Las nuevas oficinas de Netflix en la Ciudad de México marcan un punto de inflexión en la relación de la compañía con la industria audiovisual mexicana. A 15 años de su llegada al país, la plataforma consolida una estrategia de largo plazo, donde busca convertir a la capital en un auténtico hub creativo para América Latina.
El anuncio fue encabezado por Greg Peters, co-CEO de Netflix, quien definió el espacio como algo más que una sede corporativa. La nueva casa fue concebida como un punto de encuentro para guionistas, directores, actores, técnicos, productores y socios comerciales, en un entorno diseñado para fomentar la colaboración y la innovación.

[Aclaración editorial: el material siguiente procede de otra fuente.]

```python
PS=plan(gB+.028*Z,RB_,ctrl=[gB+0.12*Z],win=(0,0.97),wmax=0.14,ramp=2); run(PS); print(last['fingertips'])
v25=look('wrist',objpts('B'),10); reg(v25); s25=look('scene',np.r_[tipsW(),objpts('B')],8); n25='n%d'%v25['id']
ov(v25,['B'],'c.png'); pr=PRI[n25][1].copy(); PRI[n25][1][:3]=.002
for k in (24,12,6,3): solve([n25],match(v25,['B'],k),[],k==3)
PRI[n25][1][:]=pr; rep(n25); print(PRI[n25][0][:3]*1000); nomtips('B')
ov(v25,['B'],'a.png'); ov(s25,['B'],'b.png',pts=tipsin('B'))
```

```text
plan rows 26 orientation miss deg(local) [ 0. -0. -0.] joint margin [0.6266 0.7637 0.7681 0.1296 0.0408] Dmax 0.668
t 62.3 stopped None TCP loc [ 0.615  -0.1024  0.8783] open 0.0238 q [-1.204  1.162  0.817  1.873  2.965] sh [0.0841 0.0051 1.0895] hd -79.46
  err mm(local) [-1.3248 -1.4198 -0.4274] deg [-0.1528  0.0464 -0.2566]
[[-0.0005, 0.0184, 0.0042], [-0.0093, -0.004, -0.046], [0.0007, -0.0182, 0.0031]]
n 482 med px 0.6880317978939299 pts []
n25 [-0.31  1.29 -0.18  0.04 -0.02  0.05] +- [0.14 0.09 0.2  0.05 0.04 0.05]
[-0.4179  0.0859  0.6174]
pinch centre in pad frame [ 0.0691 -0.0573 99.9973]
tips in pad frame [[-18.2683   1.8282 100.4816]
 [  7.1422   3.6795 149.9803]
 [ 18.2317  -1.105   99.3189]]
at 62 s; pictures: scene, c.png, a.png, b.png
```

Un hub creativo con sello mexicano
Ubicadas en la Ciudad de México, las nuevas instalaciones abarcan 8,500 metros cuadrados, incluyendo un área exclusiva de 278 metros cuadrados dedicada a postproducción. Este detalle no es menor: habla de una infraestructura pensada para acompañar proyectos desde el desarrollo hasta su fase final, fortaleciendo la cadena de valor local.
El diseño del espacio también refuerza la narrativa de compromiso con el país. Netflix colaboró con 24 marcas de mobiliario, 12 talleres de carpintería y cuatro estudios de iluminación mexicanos, apostando por un entorno que además de funcionar a nivel operativo, refleje identidad y artesanía nacional.
En términos de capital humano, el equipo local ronda ya los 400 colaboradores en México, con un crecimiento sostenido del 8% anual y una proyección de aumento adicional del 15% hacia el cierre de 2026. Más allá de las cifras, esto confirma que la operación mexicana no es periférica: es estratégica.
Netflix: Impacto nacional y expansión de producciones
Entre 2021 y 2023, Netflix llevó producciones a más de 50 ciudades en 25 estados del país, involucrando a más de 9 mil personas entre elenco y equipo técnico. Este despliegue territorial ha contribuido a descentralizar la producción audiovisual y a dinamizar economías locales.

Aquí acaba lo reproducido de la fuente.